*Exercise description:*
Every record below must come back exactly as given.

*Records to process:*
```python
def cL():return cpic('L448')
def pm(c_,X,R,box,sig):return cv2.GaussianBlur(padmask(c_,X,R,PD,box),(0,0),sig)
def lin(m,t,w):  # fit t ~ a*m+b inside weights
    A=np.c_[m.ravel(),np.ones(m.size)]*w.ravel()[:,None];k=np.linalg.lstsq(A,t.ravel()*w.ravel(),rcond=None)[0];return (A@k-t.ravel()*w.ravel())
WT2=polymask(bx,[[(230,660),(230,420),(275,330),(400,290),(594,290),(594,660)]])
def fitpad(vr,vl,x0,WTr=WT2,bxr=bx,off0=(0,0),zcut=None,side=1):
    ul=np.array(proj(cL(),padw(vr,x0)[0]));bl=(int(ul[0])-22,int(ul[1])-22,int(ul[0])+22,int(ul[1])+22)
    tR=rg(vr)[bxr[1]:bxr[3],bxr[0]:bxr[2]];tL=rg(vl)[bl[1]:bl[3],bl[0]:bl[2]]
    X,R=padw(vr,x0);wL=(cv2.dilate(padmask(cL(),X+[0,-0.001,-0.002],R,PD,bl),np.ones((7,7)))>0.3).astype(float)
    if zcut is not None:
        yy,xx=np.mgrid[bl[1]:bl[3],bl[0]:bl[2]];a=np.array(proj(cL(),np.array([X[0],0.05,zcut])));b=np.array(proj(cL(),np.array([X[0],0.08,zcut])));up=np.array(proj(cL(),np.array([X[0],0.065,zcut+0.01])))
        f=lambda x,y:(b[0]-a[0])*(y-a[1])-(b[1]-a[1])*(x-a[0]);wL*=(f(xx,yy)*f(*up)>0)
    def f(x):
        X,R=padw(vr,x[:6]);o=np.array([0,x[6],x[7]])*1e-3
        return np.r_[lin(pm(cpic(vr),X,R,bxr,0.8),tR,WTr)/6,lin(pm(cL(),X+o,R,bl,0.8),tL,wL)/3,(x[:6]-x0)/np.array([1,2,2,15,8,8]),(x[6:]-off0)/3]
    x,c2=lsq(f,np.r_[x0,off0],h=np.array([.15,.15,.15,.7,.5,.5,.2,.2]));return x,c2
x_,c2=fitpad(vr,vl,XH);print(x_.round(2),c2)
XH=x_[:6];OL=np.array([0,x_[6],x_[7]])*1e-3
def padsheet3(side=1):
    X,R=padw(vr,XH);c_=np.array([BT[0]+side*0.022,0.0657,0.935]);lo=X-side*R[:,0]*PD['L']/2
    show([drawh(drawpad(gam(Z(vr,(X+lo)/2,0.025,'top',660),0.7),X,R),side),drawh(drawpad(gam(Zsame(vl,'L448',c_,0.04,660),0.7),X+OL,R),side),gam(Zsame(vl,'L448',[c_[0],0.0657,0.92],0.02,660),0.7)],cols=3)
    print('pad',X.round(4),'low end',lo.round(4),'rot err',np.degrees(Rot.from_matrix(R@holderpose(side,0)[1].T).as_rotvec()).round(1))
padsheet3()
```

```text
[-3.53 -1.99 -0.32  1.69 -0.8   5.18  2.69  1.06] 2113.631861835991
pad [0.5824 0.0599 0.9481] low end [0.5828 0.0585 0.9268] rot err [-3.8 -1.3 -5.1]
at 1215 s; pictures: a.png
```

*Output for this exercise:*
```python
def cL():return cpic('L448')
def pm(c_,X,R,box,sig):return cv2.GaussianBlur(padmask(c_,X,R,PD,box),(0,0),sig)
def lin(m,t,w):  # fit t ~ a*m+b inside weights
    A=np.c_[m.ravel(),np.ones(m.size)]*w.ravel()[:,None];k=np.linalg.lstsq(A,t.ravel()*w.ravel(),rcond=None)[0];return (A@k-t.ravel()*w.ravel())
WT2=polymask(bx,[[(230,660),(230,420),(275,330),(400,290),(594,290),(594,660)]])
def fitpad(vr,vl,x0,WTr=WT2,bxr=bx,off0=(0,0),zcut=None,side=1):
    ul=np.array(proj(cL(),padw(vr,x0)[0]));bl=(int(ul[0])-22,int(ul[1])-22,int(ul[0])+22,int(ul[1])+22)
    tR=rg(vr)[bxr[1]:bxr[3],bxr[0]:bxr[2]];tL=rg(vl)[bl[1]:bl[3],bl[0]:bl[2]]
    X,R=padw(vr,x0);wL=(cv2.dilate(padmask(cL(),X+[0,-0.001,-0.002],R,PD,bl),np.ones((7,7)))>0.3).astype(float)
    if zcut is not None:
        yy,xx=np.mgrid[bl[1]:bl[3],bl[0]:bl[2]];a=np.array(proj(cL(),np.array([X[0],0.05,zcut])));b=np.array(proj(cL(),np.array([X[0],0.08,zcut])));up=np.array(proj(cL(),np.array([X[0],0.065,zcut+0.01])))
        f=lambda x,y:(b[0]-a[0])*(y-a[1])-(b[1]-a[1])*(x-a[0]);wL*=(f(xx,yy)*f(*up)>0)
    def f(x):
        X,R=padw(vr,x[:6]);o=np.array([0,x[6],x[7]])*1e-3
        return np.r_[lin(pm(cpic(vr),X,R,bxr,0.8),tR,WTr)/6,lin(pm(cL(),X+o,R,bl,0.8),tL,wL)/3,(x[:6]-x0)/np.array([1,2,2,15,8,8]),(x[6:]-off0)/3]
    x,c2=lsq(f,np.r_[x0,off0],h=np.array([.15,.15,.15,.7,.5,.5,.2,.2]));return x,c2
x_,c2=fitpad(vr,vl,XH);print(x_.round(2),c2)
XH=x_[:6];OL=np.array([0,x_[6],x_[7]])*1e-3
def padsheet3(side=1):
    X,R=padw(vr,XH);c_=np.array([BT[0]+side*0.022,0.0657,0.935]);lo=X-side*R[:,0]*PD['L']/2
    show([drawh(drawpad(gam(Z(vr,(X+lo)/2,0.025,'top',660),0.7),X,R),side),drawh(drawpad(gam(Zsame(vl,'L448',c_,0.04,660),0.7),X+OL,R),side),gam(Zsame(vl,'L448',[c_[0],0.0657,0.92],0.02,660),0.7)],cols=3)
    print('pad',X.round(4),'low end',lo.round(4),'rot err',np.degrees(Rot.from_matrix(R@holderpose(side,0)[1].T).as_rotvec()).round(1))
padsheet3()
```

```text
[-3.53 -1.99 -0.32  1.69 -0.8   5.18  2.69  1.06] 2113.631861835991
pad [0.5824 0.0599 0.9481] low end [0.5828 0.0585 0.9268] rot err [-3.8 -1.3 -5.1]
at 1215 s; pictures: a.png
```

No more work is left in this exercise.